Гиппокам: территория любви - страница 17




С учителем случился инфаркт, и он попал в госпиталь. Эрик устроился туда уборщиком, узнал все входы-выходы, и сказав, что тут у него дедушка, приходил к Роберту. Тому нужны были прогулки, и Эрик попросил его рассказать о войне. Так Роберт и гулял по заданию врачей, и рассказывал военные эпизоды. Эрик поступил в университет и уехал, а учитель начал писать ему. Письмо он отправлял в понедельник, а Эрик получал его в среду. Читая о том, где воевал Роберт, он решил поехать автостопом по тем же городам Европы. Он сохранял все его письма, отпечатанные сначала на машинке, потом распечатанные с компьютера с приписками крупным почерком.


Получилось поехать лишь прошлым летом. В Бидже Эрик зашел в музей и на фото узнал дом, где, по рассказам Роберта, убило их генерала, и из которого, за пару минут до прилета, команда военных инженеров уехала на джипе, получив приказ навести мост. Стоянку джипа обстреливали, солдаты расползлись по канавам, а генерал орал и заставлял их ехать на задание. С начальством не поспоришь! Эрик вышел из музея, нашел это здание и увидел, что его отремонтировали.


Эрик вспомнил, как он дотронулся до трещины, замазанной цементом, и ощутил тепло в подреберье, как и сегодня, на концерте Джона, когда Аня призналась, что это ее любимая, безымянная мелодия.

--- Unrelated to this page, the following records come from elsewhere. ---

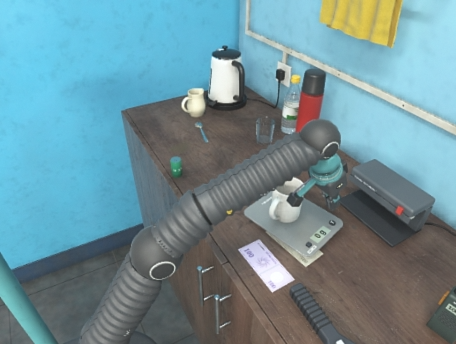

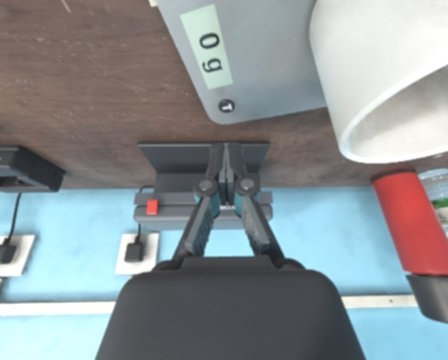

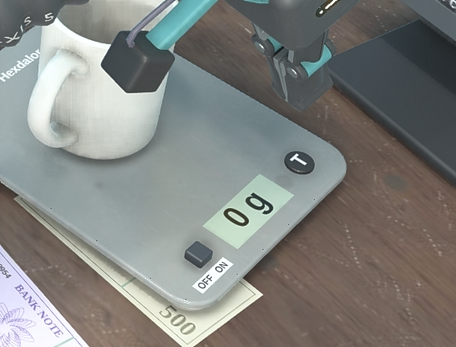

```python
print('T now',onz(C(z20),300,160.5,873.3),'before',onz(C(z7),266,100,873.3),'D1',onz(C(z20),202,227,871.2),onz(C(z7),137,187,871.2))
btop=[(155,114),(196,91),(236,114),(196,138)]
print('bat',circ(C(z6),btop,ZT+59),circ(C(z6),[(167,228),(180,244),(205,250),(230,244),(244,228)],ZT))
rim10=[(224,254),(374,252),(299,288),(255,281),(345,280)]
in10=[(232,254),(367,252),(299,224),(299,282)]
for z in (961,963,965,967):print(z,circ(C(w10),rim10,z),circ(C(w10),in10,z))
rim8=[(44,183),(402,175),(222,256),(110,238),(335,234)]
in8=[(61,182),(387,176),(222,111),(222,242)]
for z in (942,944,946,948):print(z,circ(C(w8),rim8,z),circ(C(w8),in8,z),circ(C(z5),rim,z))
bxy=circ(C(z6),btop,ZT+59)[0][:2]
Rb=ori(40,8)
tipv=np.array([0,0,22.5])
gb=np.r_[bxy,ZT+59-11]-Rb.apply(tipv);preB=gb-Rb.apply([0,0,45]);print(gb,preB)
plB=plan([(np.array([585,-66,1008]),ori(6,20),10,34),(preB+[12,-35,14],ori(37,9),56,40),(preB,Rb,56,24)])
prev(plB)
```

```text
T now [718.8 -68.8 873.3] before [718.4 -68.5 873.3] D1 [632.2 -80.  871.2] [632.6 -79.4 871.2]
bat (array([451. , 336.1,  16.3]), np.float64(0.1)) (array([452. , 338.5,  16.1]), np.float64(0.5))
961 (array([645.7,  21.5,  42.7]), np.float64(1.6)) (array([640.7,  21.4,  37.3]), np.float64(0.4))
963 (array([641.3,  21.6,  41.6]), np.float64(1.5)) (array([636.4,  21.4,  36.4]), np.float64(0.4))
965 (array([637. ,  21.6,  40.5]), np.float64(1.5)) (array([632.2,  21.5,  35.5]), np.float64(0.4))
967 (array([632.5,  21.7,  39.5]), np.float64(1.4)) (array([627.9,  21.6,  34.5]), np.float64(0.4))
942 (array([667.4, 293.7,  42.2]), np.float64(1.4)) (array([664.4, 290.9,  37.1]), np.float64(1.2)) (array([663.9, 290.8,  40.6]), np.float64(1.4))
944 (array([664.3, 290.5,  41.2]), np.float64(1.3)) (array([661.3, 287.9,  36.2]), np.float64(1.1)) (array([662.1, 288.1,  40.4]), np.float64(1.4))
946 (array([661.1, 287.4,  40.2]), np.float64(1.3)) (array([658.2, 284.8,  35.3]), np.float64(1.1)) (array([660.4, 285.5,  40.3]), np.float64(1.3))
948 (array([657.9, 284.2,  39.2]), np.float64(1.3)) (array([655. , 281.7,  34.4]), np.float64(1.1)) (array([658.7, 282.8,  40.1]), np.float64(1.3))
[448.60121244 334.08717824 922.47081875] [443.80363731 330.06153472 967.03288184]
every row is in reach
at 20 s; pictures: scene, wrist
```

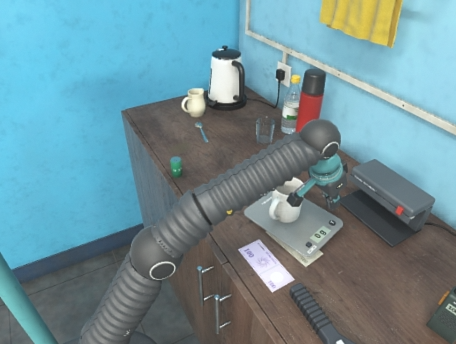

СЕНЕКА ВИЛЛАДЖ СВОБОДУ КАРЛУ. МАЙ 1997

Все чуждо в доме новому жильцу.

Поспешный взгляд скользит по всем предметам,

чьи тени так пришельцу не к лицу,

что сами слишком мучаются этим.


Но дом не хочет больше пустовать.

И, как бы за нехваткой той отваги,

замок, не в состояньи узнавать,

один сопротивляется во мраке.


Да, сходства нет меж нынешним и тем,

кто внес сюда шкафы и стол, и думал,

что больше не покинет этих стен;

но должен был уйти, ушел и умер.


Ничем уж их нельзя соединить:

чертой лица, характером, надломом.

Но между ними существует нить,

обычно именуемая домом.

Иосиф Бродский, «Все чуждо в доме новому жильцу» (1962)

Аня и Эрик полюбили беглеца крыса Карла и оставили его жить в клетке прямо в лаборатории под столом, они кормили его и разговаривали с ним, но когда Джон увидел их лабораторного любимца, то попросил убрать, сказав, что это нарушение протокола вивария. Держать его в общаге тоже нельзя, да и Аня редко бывает дома, и они решили дать свободу Карлу. А где крысы живут и процветают? Конечно, в лесном массиве Центрального Парка. Наверно Карл, или его потомство до сих пор там и живет. В парке, когда они отпустили Карла, выбросили клетку и присели отдохнуть, Эрик раскрыл и стал ей читать последний номер журнала Ньюйоркец. Голос Эрика звучал усыпляюще, а свежий ветерок с пруда разморил лабораторную затворницу, и она задремала. В коротком дневном сне к ней опять пришла Черная Матушка, которую она встретила в ночь Хэллоуина.

Анне привиделось то, что восстало из глубин памяти города и вошло в ЕЕ память

Вот и наступил январь нового 1855 года, и все кончено. Нет надежды. Двадцать лет маленького рая, и все, конец черной утопии нашей Сенека – Виллидж посреди странного, шумного и жестокого Города. Бог отвел аболиционистам – свободной чернокожей пастве – лишь два десятка тихих яблоневых лет и уютных зим у камина.


Так думала матушка Франческа Макинтей, жена деревенского пастора Сионской Церкви, спускаясь по внутренней лестнице своего дома, уже пустого и оттого гулкого. Ступала осторожно постоять напоследок на каждой из двадцати ступенек. Их доски она оттерла утром добела жесткой щеткой, отмыла новым светло-жёлтым ядровым мылом и высушила чистой льняной ветошью.